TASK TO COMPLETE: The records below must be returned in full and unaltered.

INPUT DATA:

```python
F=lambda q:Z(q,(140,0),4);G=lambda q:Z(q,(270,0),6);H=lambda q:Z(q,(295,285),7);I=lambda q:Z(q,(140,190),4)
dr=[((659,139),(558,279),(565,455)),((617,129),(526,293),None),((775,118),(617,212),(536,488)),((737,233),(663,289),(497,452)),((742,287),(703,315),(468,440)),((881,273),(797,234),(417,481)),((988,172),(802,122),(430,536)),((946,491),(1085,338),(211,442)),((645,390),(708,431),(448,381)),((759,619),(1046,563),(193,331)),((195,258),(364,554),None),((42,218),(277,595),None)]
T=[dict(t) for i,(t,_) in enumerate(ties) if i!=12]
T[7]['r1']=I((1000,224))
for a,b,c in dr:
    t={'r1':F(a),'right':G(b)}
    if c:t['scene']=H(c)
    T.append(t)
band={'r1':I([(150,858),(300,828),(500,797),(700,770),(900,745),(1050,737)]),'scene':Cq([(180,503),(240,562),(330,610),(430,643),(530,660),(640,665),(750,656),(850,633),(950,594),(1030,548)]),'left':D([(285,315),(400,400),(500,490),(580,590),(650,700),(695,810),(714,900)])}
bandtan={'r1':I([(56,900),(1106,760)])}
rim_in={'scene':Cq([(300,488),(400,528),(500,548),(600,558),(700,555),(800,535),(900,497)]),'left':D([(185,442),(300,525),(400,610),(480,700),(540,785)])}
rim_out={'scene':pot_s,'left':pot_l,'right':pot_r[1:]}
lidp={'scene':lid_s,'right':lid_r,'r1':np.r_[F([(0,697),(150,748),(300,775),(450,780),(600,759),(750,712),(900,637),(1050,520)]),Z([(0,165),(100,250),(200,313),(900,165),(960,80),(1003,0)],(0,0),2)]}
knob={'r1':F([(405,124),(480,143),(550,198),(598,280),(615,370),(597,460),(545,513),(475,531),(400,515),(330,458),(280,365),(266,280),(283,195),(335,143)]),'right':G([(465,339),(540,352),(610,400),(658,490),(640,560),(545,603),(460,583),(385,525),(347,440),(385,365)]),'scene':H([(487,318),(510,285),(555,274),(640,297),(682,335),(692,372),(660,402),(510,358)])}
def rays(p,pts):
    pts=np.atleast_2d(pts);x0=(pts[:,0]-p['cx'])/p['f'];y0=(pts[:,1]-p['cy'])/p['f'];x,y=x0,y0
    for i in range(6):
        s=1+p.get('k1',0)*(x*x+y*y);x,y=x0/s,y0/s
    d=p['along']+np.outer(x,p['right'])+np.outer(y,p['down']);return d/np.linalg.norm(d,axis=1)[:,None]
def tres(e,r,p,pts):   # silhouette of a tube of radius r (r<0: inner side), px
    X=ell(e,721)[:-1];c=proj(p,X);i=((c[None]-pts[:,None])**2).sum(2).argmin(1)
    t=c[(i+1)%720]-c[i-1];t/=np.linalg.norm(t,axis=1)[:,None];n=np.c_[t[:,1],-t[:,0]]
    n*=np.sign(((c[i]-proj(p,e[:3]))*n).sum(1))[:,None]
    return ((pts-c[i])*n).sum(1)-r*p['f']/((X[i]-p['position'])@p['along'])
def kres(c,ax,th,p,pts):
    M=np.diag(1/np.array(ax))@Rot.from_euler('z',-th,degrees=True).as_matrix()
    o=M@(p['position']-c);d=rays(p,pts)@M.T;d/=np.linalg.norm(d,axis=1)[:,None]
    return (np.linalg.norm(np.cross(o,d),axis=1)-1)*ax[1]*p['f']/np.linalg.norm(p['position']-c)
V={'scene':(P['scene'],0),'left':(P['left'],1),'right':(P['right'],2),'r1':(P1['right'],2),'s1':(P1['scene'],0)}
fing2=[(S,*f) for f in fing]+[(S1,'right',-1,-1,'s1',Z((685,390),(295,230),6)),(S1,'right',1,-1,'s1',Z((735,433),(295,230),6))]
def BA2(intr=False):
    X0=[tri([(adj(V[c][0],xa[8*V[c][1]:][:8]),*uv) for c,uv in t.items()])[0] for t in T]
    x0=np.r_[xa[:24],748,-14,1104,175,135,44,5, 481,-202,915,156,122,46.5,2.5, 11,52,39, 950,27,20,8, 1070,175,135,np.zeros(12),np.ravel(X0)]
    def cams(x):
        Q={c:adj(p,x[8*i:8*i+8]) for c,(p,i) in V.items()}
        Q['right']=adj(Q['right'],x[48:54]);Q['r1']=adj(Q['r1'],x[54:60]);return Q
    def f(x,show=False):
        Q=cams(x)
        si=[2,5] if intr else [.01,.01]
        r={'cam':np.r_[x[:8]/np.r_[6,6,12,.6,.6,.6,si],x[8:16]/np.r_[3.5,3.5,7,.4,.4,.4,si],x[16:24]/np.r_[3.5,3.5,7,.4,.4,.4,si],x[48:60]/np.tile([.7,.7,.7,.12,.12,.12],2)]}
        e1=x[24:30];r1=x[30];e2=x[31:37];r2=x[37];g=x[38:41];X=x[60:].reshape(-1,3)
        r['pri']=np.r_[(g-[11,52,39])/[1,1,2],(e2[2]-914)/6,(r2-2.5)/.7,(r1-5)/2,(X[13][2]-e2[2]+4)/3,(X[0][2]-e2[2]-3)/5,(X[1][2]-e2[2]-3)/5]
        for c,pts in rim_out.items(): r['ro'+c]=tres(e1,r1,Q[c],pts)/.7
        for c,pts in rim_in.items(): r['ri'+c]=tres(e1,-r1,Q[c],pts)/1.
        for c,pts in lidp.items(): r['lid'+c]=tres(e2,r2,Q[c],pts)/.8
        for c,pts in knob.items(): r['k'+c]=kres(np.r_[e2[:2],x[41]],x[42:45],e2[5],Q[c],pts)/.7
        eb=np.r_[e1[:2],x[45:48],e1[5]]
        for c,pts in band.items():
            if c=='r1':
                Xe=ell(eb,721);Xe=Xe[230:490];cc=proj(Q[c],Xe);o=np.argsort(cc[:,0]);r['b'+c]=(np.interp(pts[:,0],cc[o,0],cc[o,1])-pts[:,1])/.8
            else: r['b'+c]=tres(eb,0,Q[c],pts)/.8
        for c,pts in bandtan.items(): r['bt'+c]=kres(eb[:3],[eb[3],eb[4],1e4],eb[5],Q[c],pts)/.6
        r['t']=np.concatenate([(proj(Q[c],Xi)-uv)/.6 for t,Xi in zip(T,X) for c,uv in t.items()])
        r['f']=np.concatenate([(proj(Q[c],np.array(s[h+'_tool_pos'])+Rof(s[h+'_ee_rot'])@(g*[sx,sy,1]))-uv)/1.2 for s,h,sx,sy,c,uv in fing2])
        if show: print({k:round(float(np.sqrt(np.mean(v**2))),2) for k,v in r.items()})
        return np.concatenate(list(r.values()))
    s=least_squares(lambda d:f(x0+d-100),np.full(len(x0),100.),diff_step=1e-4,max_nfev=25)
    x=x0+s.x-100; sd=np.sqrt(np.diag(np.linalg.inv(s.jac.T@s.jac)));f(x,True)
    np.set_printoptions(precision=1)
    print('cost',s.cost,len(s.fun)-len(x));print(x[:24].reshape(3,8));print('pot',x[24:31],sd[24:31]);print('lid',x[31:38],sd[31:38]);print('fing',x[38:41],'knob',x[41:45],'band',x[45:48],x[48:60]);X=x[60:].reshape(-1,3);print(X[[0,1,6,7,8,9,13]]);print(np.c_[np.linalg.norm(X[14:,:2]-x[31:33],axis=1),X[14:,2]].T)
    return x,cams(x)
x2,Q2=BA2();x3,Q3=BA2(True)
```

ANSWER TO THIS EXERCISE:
```python
F=lambda q:Z(q,(140,0),4);G=lambda q:Z(q,(270,0),6);H=lambda q:Z(q,(295,285),7);I=lambda q:Z(q,(140,190),4)
dr=[((659,139),(558,279),(565,455)),((617,129),(526,293),None),((775,118),(617,212),(536,488)),((737,233),(663,289),(497,452)),((742,287),(703,315),(468,440)),((881,273),(797,234),(417,481)),((988,172),(802,122),(430,536)),((946,491),(1085,338),(211,442)),((645,390),(708,431),(448,381)),((759,619),(1046,563),(193,331)),((195,258),(364,554),None),((42,218),(277,595),None)]
T=[dict(t) for i,(t,_) in enumerate(ties) if i!=12]
T[7]['r1']=I((1000,224))
for a,b,c in dr:
    t={'r1':F(a),'right':G(b)}
    if c:t['scene']=H(c)
    T.append(t)
band={'r1':I([(150,858),(300,828),(500,797),(700,770),(900,745),(1050,737)]),'scene':Cq([(180,503),(240,562),(330,610),(430,643),(530,660),(640,665),(750,656),(850,633),(950,594),(1030,548)]),'left':D([(285,315),(400,400),(500,490),(580,590),(650,700),(695,810),(714,900)])}
bandtan={'r1':I([(56,900),(1106,760)])}
rim_in={'scene':Cq([(300,488),(400,528),(500,548),(600,558),(700,555),(800,535),(900,497)]),'left':D([(185,442),(300,525),(400,610),(480,700),(540,785)])}
rim_out={'scene':pot_s,'left':pot_l,'right':pot_r[1:]}
lidp={'scene':lid_s,'right':lid_r,'r1':np.r_[F([(0,697),(150,748),(300,775),(450,780),(600,759),(750,712),(900,637),(1050,520)]),Z([(0,165),(100,250),(200,313),(900,165),(960,80),(1003,0)],(0,0),2)]}
knob={'r1':F([(405,124),(480,143),(550,198),(598,280),(615,370),(597,460),(545,513),(475,531),(400,515),(330,458),(280,365),(266,280),(283,195),(335,143)]),'right':G([(465,339),(540,352),(610,400),(658,490),(640,560),(545,603),(460,583),(385,525),(347,440),(385,365)]),'scene':H([(487,318),(510,285),(555,274),(640,297),(682,335),(692,372),(660,402),(510,358)])}
def rays(p,pts):
    pts=np.atleast_2d(pts);x0=(pts[:,0]-p['cx'])/p['f'];y0=(pts[:,1]-p['cy'])/p['f'];x,y=x0,y0
    for i in range(6):
        s=1+p.get('k1',0)*(x*x+y*y);x,y=x0/s,y0/s
    d=p['along']+np.outer(x,p['right'])+np.outer(y,p['down']);return d/np.linalg.norm(d,axis=1)[:,None]
def tres(e,r,p,pts):   # silhouette of a tube of radius r (r<0: inner side), px
    X=ell(e,721)[:-1];c=proj(p,X);i=((c[None]-pts[:,None])**2).sum(2).argmin(1)
    t=c[(i+1)%720]-c[i-1];t/=np.linalg.norm(t,axis=1)[:,None];n=np.c_[t[:,1],-t[:,0]]
    n*=np.sign(((c[i]-proj(p,e[:3]))*n).sum(1))[:,None]
    return ((pts-c[i])*n).sum(1)-r*p['f']/((X[i]-p['position'])@p['along'])
def kres(c,ax,th,p,pts):
    M=np.diag(1/np.array(ax))@Rot.from_euler('z',-th,degrees=True).as_matrix()
    o=M@(p['position']-c);d=rays(p,pts)@M.T;d/=np.linalg.norm(d,axis=1)[:,None]
    return (np.linalg.norm(np.cross(o,d),axis=1)-1)*ax[1]*p['f']/np.linalg.norm(p['position']-c)
V={'scene':(P['scene'],0),'left':(P['left'],1),'right':(P['right'],2),'r1':(P1['right'],2),'s1':(P1['scene'],0)}
fing2=[(S,*f) for f in fing]+[(S1,'right',-1,-1,'s1',Z((685,390),(295,230),6)),(S1,'right',1,-1,'s1',Z((735,433),(295,230),6))]
def BA2(intr=False):
    X0=[tri([(adj(V[c][0],xa[8*V[c][1]:][:8]),*uv) for c,uv in t.items()])[0] for t in T]
    x0=np.r_[xa[:24],748,-14,1104,175,135,44,5, 481,-202,915,156,122,46.5,2.5, 11,52,39, 950,27,20,8, 1070,175,135,np.zeros(12),np.ravel(X0)]
    def cams(x):
        Q={c:adj(p,x[8*i:8*i+8]) for c,(p,i) in V.items()}
        Q['right']=adj(Q['right'],x[48:54]);Q['r1']=adj(Q['r1'],x[54:60]);return Q
    def f(x,show=False):
        Q=cams(x)
        si=[2,5] if intr else [.01,.01]
        r={'cam':np.r_[x[:8]/np.r_[6,6,12,.6,.6,.6,si],x[8:16]/np.r_[3.5,3.5,7,.4,.4,.4,si],x[16:24]/np.r_[3.5,3.5,7,.4,.4,.4,si],x[48:60]/np.tile([.7,.7,.7,.12,.12,.12],2)]}
        e1=x[24:30];r1=x[30];e2=x[31:37];r2=x[37];g=x[38:41];X=x[60:].reshape(-1,3)
        r['pri']=np.r_[(g-[11,52,39])/[1,1,2],(e2[2]-914)/6,(r2-2.5)/.7,(r1-5)/2,(X[13][2]-e2[2]+4)/3,(X[0][2]-e2[2]-3)/5,(X[1][2]-e2[2]-3)/5]
        for c,pts in rim_out.items(): r['ro'+c]=tres(e1,r1,Q[c],pts)/.7
        for c,pts in rim_in.items(): r['ri'+c]=tres(e1,-r1,Q[c],pts)/1.
        for c,pts in lidp.items(): r['lid'+c]=tres(e2,r2,Q[c],pts)/.8
        for c,pts in knob.items(): r['k'+c]=kres(np.r_[e2[:2],x[41]],x[42:45],e2[5],Q[c],pts)/.7
        eb=np.r_[e1[:2],x[45:48],e1[5]]
        for c,pts in band.items():
            if c=='r1':
                Xe=ell(eb,721);Xe=Xe[230:490];cc=proj(Q[c],Xe);o=np.argsort(cc[:,0]);r['b'+c]=(np.interp(pts[:,0],cc[o,0],cc[o,1])-pts[:,1])/.8
            else: r['b'+c]=tres(eb,0,Q[c],pts)/.8
        for c,pts in bandtan.items(): r['bt'+c]=kres(eb[:3],[eb[3],eb[4],1e4],eb[5],Q[c],pts)/.6
        r['t']=np.concatenate([(proj(Q[c],Xi)-uv)/.6 for t,Xi in zip(T,X) for c,uv in t.items()])
        r['f']=np.concatenate([(proj(Q[c],np.array(s[h+'_tool_pos'])+Rof(s[h+'_ee_rot'])@(g*[sx,sy,1]))-uv)/1.2 for s,h,sx,sy,c,uv in fing2])
        if show: print({k:round(float(np.sqrt(np.mean(v**2))),2) for k,v in r.items()})
        return np.concatenate(list(r.values()))
    s=least_squares(lambda d:f(x0+d-100),np.full(len(x0),100.),diff_step=1e-4,max_nfev=25)
    x=x0+s.x-100; sd=np.sqrt(np.diag(np.linalg.inv(s.jac.T@s.jac)));f(x,True)
    np.set_printoptions(precision=1)
    print('cost',s.cost,len(s.fun)-len(x));print(x[:24].reshape(3,8));print('pot',x[24:31],sd[24:31]);print('lid',x[31:38],sd[31:38]);print('fing',x[38:41],'knob',x[41:45],'band',x[45:48],x[48:60]);X=x[60:].reshape(-1,3);print(X[[0,1,6,7,8,9,13]]);print(np.c_[np.linalg.norm(X[14:,:2]-x[31:33],axis=1),X[14:,2]].T)
    return x,cams(x)
x2,Q2=BA2();x3,Q3=BA2(True)
```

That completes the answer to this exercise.